Posted by: Friedrich von Blowhard on April 15, 2008 1:47 PM

FvB – I really don't think we're very far apart in our views. Still, your first point contains within itself its own counterpoint. Art is indeed, as you say, a reaction to developments in the real world ... including the developments that have produced those pristine white walled museums and galleries of the past 150 years or so where objects are appreciated for their aesthetic appeal and formal attributes rather than (or sometimes in addition to or in spite of) whatever religious or socio-political content, meaning and impetus lay behind their making. Some art (the Sistine Chapel ceiling fresco) cannot be separated from its original context ... although tour groups coming to see Michelangelo's art are not the same as parishioners going to Mass. And the collections of 16th Century nobles included objects plucked from their original context along, say, the Silk Road and brought back to be sold to said nobles for aesthetic (and commercial) reasons, exotic objects of beauty no longer connected to whatever context produced them, so this is hardly a new development.

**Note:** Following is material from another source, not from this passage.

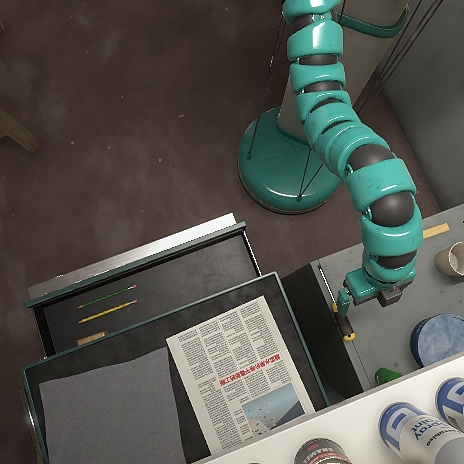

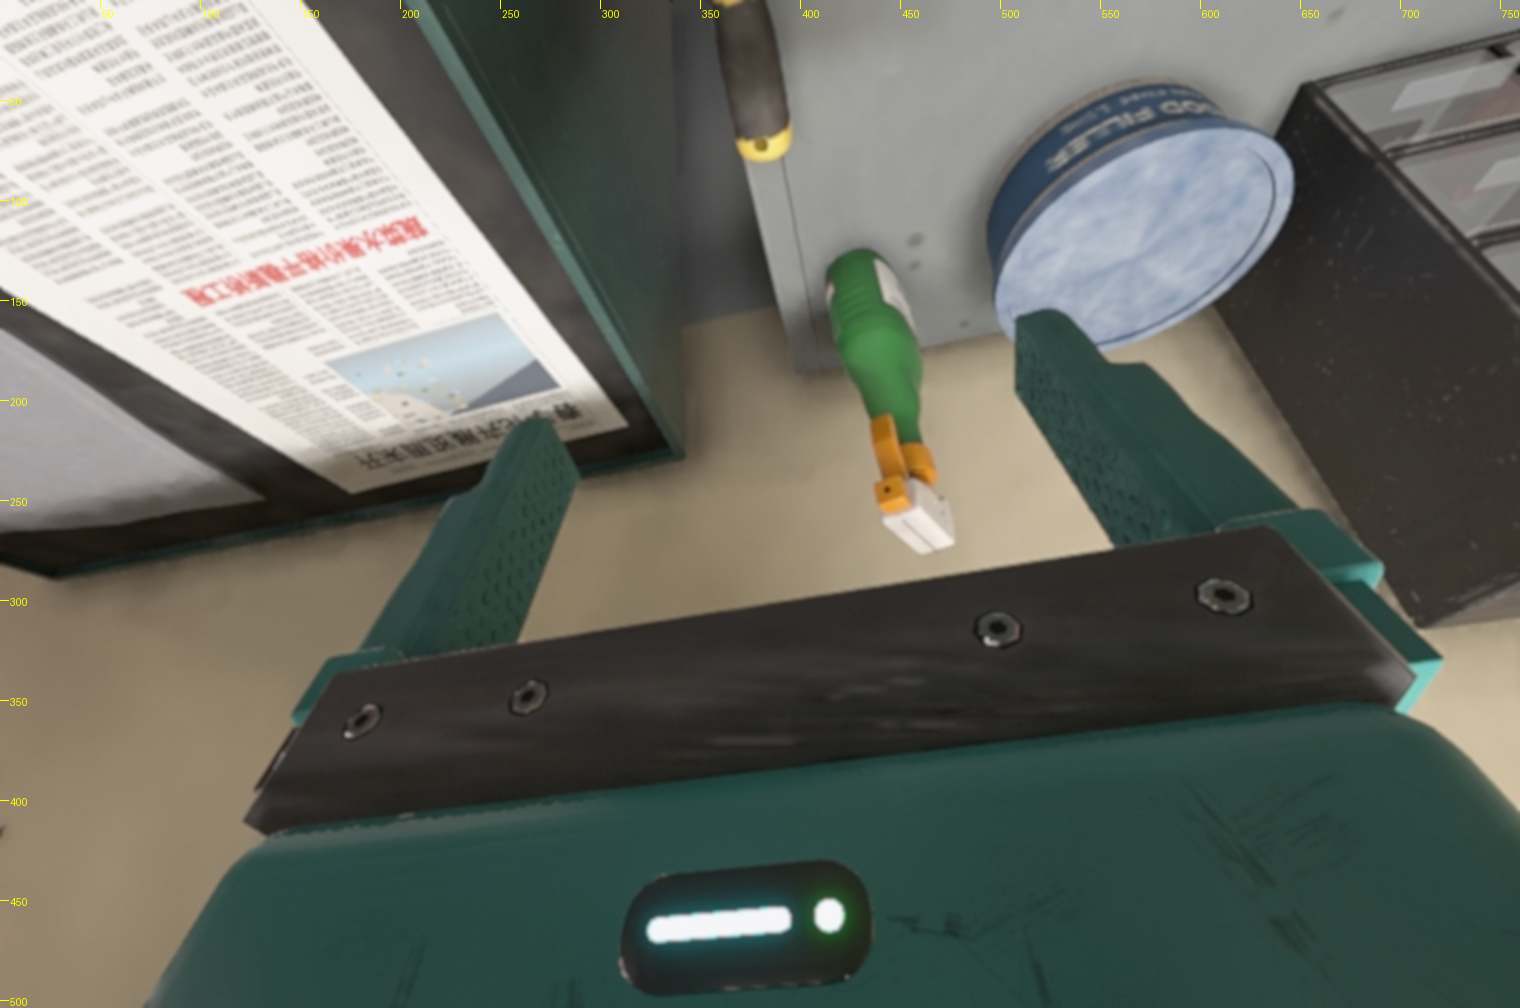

Your second point, if I correctly follow you, is one that I agree with. Appreciation for a given aesthetic falls in and out of favor over time. There are moments when the classical/formal/Apollonian is the favored ideal and others when the expressive/intuitive/Dionysian is ascendant. Furthermore, each time the spiral passes through one or the other pole the current social structure, technology, etc. of the time will have its influence as well. The great (and even not so great) art of any period influences the culture in ways that influence future aesthetic judgments. I've often been taken to task in aesthetic debates here for noting that one may dislike modernism or abstraction or expressionism but that does not mean that these fail aesthetically in any 'objective' or 'independent' way. Aesthetics are always in flux and open to individual taste.

Today's most lucrative art market is the New Class and so the artists who are most financially successful at the moment are those whose art appeals to that group. One thing that appeals to that particular group seems to be the seal of approval of overly intellectual theorists spinning complex webs of meaning to explain works that might otherwise be deemed lacking aesthetic substance. In the past it might have been the Pope or wealthy merchants who were determining which art and artists were most highly sought and compensated. Twas ever thus as you say.

At the same time art is now (as it was in the past) being produced that might be out of favor (e.g. highly formal realism without conceptualist subject matter) but which may well be reassessed at some point in the future when the aesthetic again shifts in that direction. While the artist may not live long enough to benefit, the valuations will rise for that work at that time. Art that is recognized as serious and with aesthetic value, even if out of synch with the dominant taste of the moment, is often protected, preserved and admired (even if by a minority group of collectors or scholars) while art that is merely an attempt to capitalize on a moment with little real aesthetic substance may have a moment, but often fades into the background once the moment is past.